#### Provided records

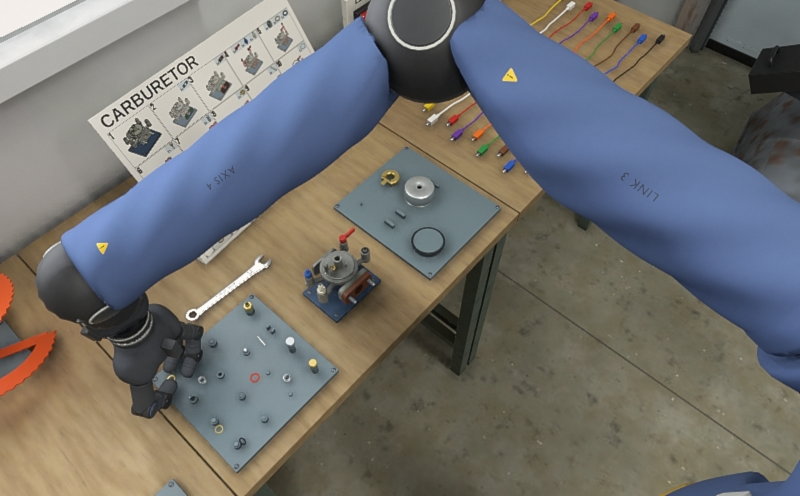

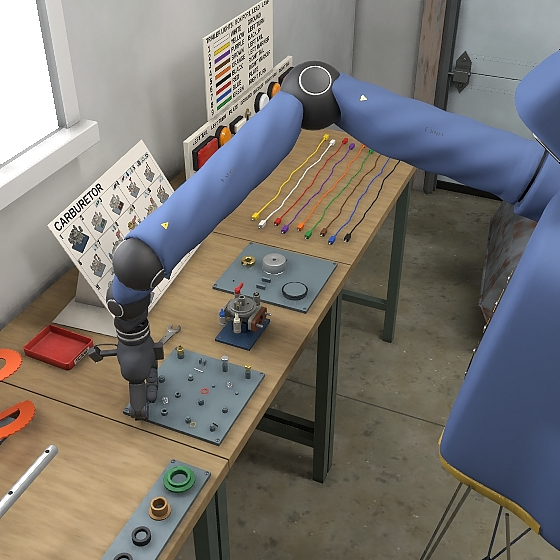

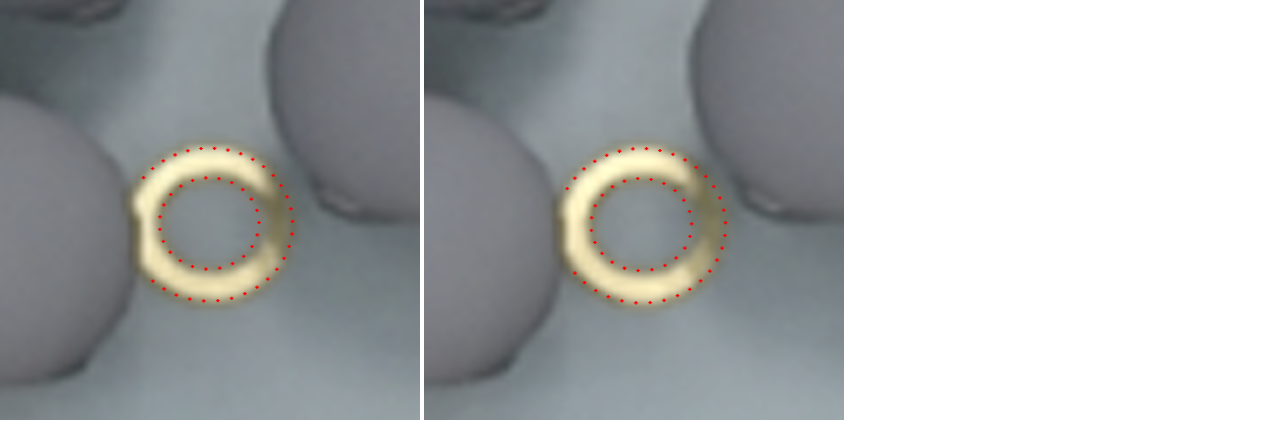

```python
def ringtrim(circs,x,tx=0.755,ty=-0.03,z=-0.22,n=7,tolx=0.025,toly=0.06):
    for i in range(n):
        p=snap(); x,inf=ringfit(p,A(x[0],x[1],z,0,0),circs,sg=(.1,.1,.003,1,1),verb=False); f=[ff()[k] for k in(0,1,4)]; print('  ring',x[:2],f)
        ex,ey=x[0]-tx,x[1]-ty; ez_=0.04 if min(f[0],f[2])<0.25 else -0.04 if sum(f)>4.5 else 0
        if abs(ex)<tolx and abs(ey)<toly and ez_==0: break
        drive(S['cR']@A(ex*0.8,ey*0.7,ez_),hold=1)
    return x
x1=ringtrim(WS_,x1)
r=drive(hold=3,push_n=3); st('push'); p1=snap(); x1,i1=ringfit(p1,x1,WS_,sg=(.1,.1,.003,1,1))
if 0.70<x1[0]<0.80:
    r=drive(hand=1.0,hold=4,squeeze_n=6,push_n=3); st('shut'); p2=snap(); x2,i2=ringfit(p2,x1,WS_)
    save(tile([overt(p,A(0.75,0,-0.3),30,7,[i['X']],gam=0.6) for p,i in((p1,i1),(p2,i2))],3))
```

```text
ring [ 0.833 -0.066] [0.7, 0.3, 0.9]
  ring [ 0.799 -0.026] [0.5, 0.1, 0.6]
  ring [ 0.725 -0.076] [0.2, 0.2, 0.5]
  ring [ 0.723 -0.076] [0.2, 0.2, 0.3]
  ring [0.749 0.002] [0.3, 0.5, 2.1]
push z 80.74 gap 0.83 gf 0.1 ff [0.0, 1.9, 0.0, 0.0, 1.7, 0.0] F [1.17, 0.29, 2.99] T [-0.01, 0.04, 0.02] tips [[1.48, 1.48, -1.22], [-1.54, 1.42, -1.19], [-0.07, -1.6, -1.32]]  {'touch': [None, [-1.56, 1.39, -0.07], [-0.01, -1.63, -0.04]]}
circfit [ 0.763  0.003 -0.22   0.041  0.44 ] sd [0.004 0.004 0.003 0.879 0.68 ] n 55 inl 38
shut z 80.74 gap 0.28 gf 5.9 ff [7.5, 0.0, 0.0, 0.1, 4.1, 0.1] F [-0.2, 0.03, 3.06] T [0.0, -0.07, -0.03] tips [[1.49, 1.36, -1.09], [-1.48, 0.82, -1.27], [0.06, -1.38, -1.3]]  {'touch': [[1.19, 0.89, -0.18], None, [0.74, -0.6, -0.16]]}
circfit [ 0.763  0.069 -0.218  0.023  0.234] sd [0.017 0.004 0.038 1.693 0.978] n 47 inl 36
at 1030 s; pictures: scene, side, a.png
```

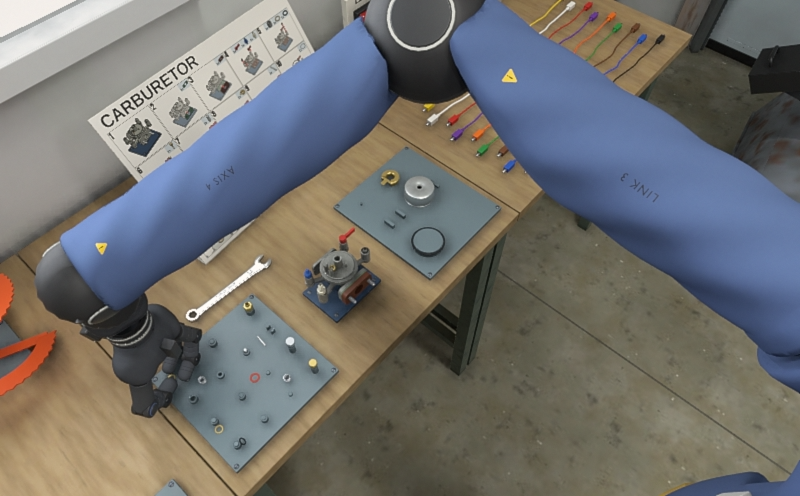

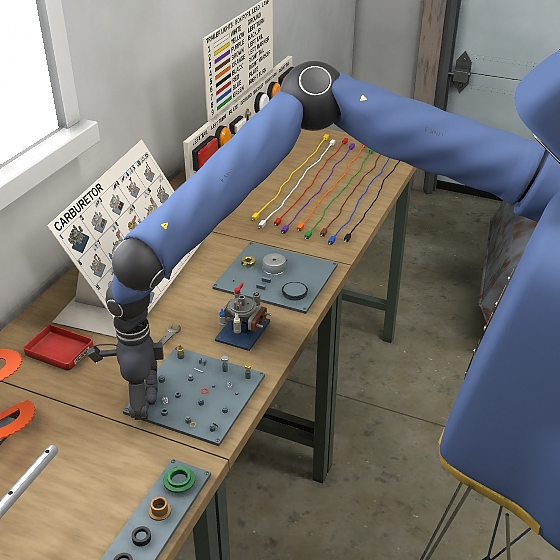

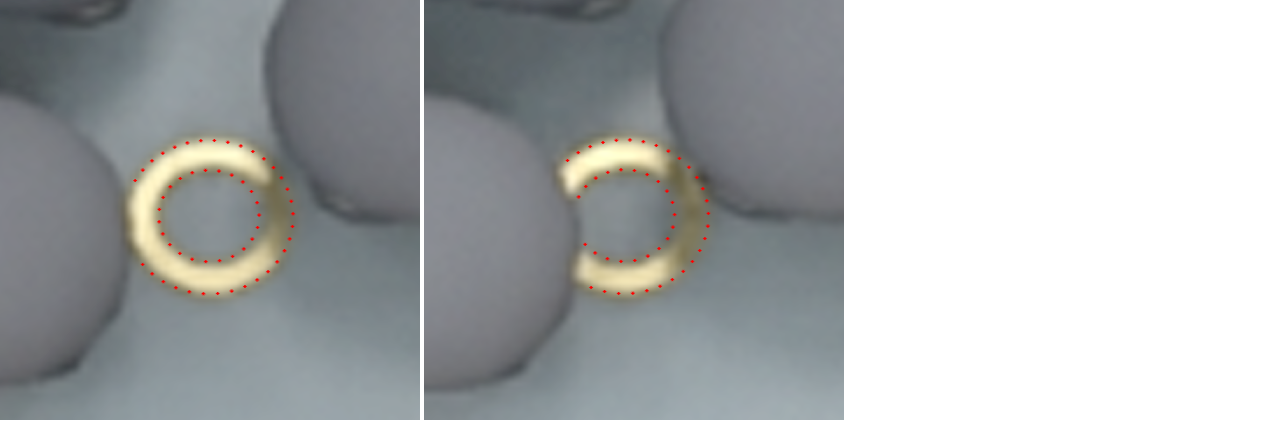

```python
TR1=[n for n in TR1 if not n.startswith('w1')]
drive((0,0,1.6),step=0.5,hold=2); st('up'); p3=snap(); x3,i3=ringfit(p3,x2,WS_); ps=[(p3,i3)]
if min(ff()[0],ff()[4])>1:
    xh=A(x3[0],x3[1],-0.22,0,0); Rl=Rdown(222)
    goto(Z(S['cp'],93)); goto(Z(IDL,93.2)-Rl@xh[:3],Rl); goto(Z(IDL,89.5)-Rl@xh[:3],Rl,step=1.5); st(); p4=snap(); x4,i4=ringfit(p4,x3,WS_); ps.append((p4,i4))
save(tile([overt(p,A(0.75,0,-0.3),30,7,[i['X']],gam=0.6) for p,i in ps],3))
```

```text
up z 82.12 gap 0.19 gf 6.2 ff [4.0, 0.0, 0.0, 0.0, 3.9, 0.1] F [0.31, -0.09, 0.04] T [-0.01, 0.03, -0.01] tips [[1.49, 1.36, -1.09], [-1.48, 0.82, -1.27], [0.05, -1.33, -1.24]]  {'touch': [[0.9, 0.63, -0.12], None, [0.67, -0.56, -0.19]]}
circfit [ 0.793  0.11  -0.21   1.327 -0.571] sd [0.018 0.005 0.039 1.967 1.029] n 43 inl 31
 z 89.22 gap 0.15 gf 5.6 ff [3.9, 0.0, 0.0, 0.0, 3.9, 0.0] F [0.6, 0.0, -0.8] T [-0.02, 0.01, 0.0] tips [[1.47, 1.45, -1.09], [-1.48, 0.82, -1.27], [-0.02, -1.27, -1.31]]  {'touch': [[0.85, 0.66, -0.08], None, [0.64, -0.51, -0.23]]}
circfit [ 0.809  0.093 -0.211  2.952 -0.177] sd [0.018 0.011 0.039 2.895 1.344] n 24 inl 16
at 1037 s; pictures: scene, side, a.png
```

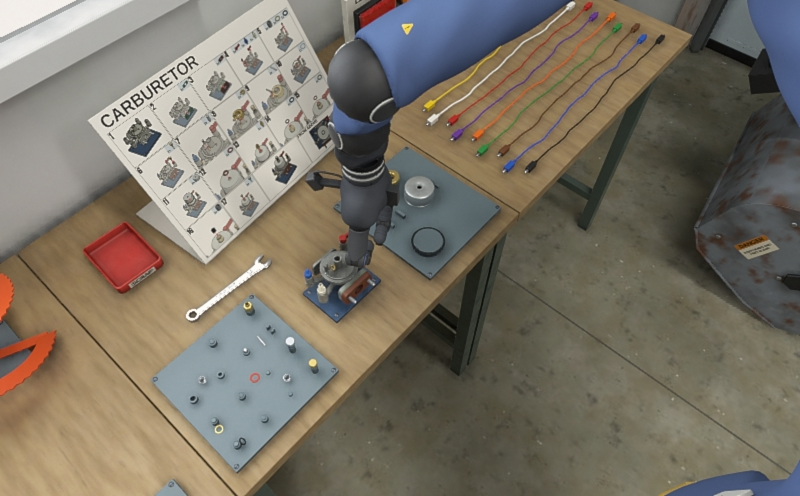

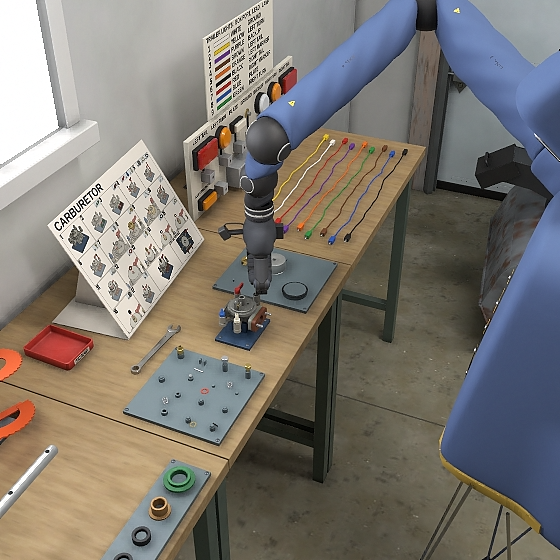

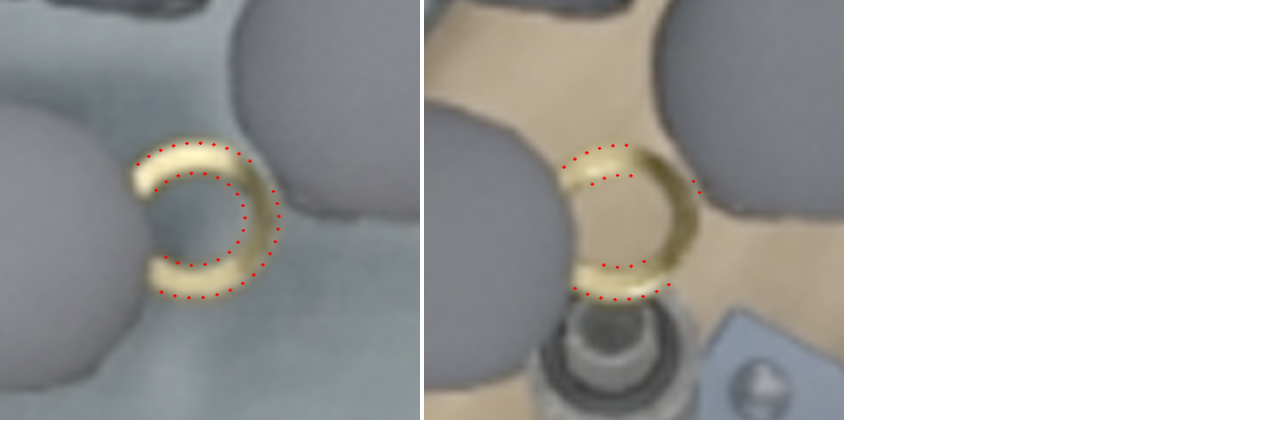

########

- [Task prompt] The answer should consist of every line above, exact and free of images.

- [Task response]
```python
def ringtrim(circs,x,tx=0.755,ty=-0.03,z=-0.22,n=7,tolx=0.025,toly=0.06):
    for i in range(n):
        p=snap(); x,inf=ringfit(p,A(x[0],x[1],z,0,0),circs,sg=(.1,.1,.003,1,1),verb=False); f=[ff()[k] for k in(0,1,4)]; print('  ring',x[:2],f)
        ex,ey=x[0]-tx,x[1]-ty; ez_=0.04 if min(f[0],f[2])<0.25 else -0.04 if sum(f)>4.5 else 0
        if abs(ex)<tolx and abs(ey)<toly and ez_==0: break
        drive(S['cR']@A(ex*0.8,ey*0.7,ez_),hold=1)
    return x
x1=ringtrim(WS_,x1)
r=drive(hold=3,push_n=3); st('push'); p1=snap(); x1,i1=ringfit(p1,x1,WS_,sg=(.1,.1,.003,1,1))
if 0.70<x1[0]<0.80:
    r=drive(hand=1.0,hold=4,squeeze_n=6,push_n=3); st('shut'); p2=snap(); x2,i2=ringfit(p2,x1,WS_)
    save(tile([overt(p,A(0.75,0,-0.3),30,7,[i['X']],gam=0.6) for p,i in((p1,i1),(p2,i2))],3))
```

```text
ring [ 0.833 -0.066] [0.7, 0.3, 0.9]
  ring [ 0.799 -0.026] [0.5, 0.1, 0.6]
  ring [ 0.725 -0.076] [0.2, 0.2, 0.5]
  ring [ 0.723 -0.076] [0.2, 0.2, 0.3]
  ring [0.749 0.002] [0.3, 0.5, 2.1]
push z 80.74 gap 0.83 gf 0.1 ff [0.0, 1.9, 0.0, 0.0, 1.7, 0.0] F [1.17, 0.29, 2.99] T [-0.01, 0.04, 0.02] tips [[1.48, 1.48, -1.22], [-1.54, 1.42, -1.19], [-0.07, -1.6, -1.32]]  {'touch': [None, [-1.56, 1.39, -0.07], [-0.01, -1.63, -0.04]]}
circfit [ 0.763  0.003 -0.22   0.041  0.44 ] sd [0.004 0.004 0.003 0.879 0.68 ] n 55 inl 38
shut z 80.74 gap 0.28 gf 5.9 ff [7.5, 0.0, 0.0, 0.1, 4.1, 0.1] F [-0.2, 0.03, 3.06] T [0.0, -0.07, -0.03] tips [[1.49, 1.36, -1.09], [-1.48, 0.82, -1.27], [0.06, -1.38, -1.3]]  {'touch': [[1.19, 0.89, -0.18], None, [0.74, -0.6, -0.16]]}
circfit [ 0.763  0.069 -0.218  0.023  0.234] sd [0.017 0.004 0.038 1.693 0.978] n 47 inl 36
at 1030 s; pictures: scene, side, a.png
```




```python
TR1=[n for n in TR1 if not n.startswith('w1')]
drive((0,0,1.6),step=0.5,hold=2); st('up'); p3=snap(); x3,i3=ringfit(p3,x2,WS_); ps=[(p3,i3)]
if min(ff()[0],ff()[4])>1:
    xh=A(x3[0],x3[1],-0.22,0,0); Rl=Rdown(222)
    goto(Z(S['cp'],93)); goto(Z(IDL,93.2)-Rl@xh[:3],Rl); goto(Z(IDL,89.5)-Rl@xh[:3],Rl,step=1.5); st(); p4=snap(); x4,i4=ringfit(p4,x3,WS_); ps.append((p4,i4))
save(tile([overt(p,A(0.75,0,-0.3),30,7,[i['X']],gam=0.6) for p,i in ps],3))
```

```text
up z 82.12 gap 0.19 gf 6.2 ff [4.0, 0.0, 0.0, 0.0, 3.9, 0.1] F [0.31, -0.09, 0.04] T [-0.01, 0.03, -0.01] tips [[1.49, 1.36, -1.09], [-1.48, 0.82, -1.27], [0.05, -1.33, -1.24]]  {'touch': [[0.9, 0.63, -0.12], None, [0.67, -0.56, -0.19]]}
circfit [ 0.793  0.11  -0.21   1.327 -0.571] sd [0.018 0.005 0.039 1.967 1.029] n 43 inl 31
 z 89.22 gap 0.15 gf 5.6 ff [3.9, 0.0, 0.0, 0.0, 3.9, 0.0] F [0.6, 0.0, -0.8] T [-0.02, 0.01, 0.0] tips [[1.47, 1.45, -1.09], [-1.48, 0.82, -1.27], [-0.02, -1.27, -1.31]]  {'touch': [[0.85, 0.66, -0.08], None, [0.64, -0.51, -0.23]]}
circfit [ 0.809  0.093 -0.211  2.952 -0.177] sd [0.018 0.011 0.039 2.895 1.344] n 24 inl 16
at 1037 s; pictures: scene, side, a.png
```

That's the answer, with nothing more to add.